What is an Anterior Cervical Discectomy & Fusion Procedure?

Category: Spine Surgery | Author: Stefano Sinicropi | Date: April 11, 2016

acdf spine surgery

An Anterior Cervical Discectomy and Fusion (ACDF) is a procedure that removes a herniated or degenerative disc from the cervical (neck) region of the spine. The goal is to provide pain relief and improve mobility in the spine. A discectomy can be performed in any region of the spine, but today we’re going to focus on the anterior approach of a cervical discectomy.

ACDF Surgery

Anterior cervical discectomy and fusion may sound like a complicated procedure, but it’s pretty straightforward when you break down each individual word. Anterior is another way to say front, cervical speaks to the location of the surgery, and discectomy means “to cut out the disc.” In other words, a damaged disc in the upper portion of your spine will be removed, and the surgeon will access the disc through your front of your neck.

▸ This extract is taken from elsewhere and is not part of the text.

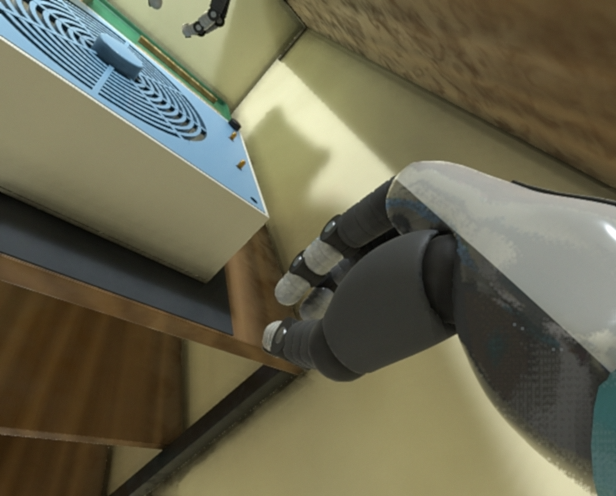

The surgeon performs this operation by making an incision on the front of your neck and slowly moving the neck muscles, trachea and esophagus until the disc and vertebrae are accessible. It may seem like it’s more difficult to access the spine by going through the front of your neck, but this allows the surgeon to reach the spine without interfering with the spinal cord, spinal nerves and the stronger posterior neck muscles. Once the problemed disc is in sight, the surgeon works to remove the disc.

Fusing & Grafting

Here’s where the fusion part of the operation comes in. The surgeon will now need to insert a spacer or graft between the vertebrae to keep them from collapsing. The doctor will insert trial spacers to determine the right fit for the actual spacer. The permanent spacer is then filled with bone products and inserted with special devices to ensure an exact fit. The surgeon then inserts a plate and screws into the location to ensure stability and durability. The surgeon removes his tools and ensures all neck structures are placed back in their correct location before closing the wound and confirming proper placement with an X-ray. After 6 to 9 months, the bone spacer should join the two vertebrae to form one solid piece of bone.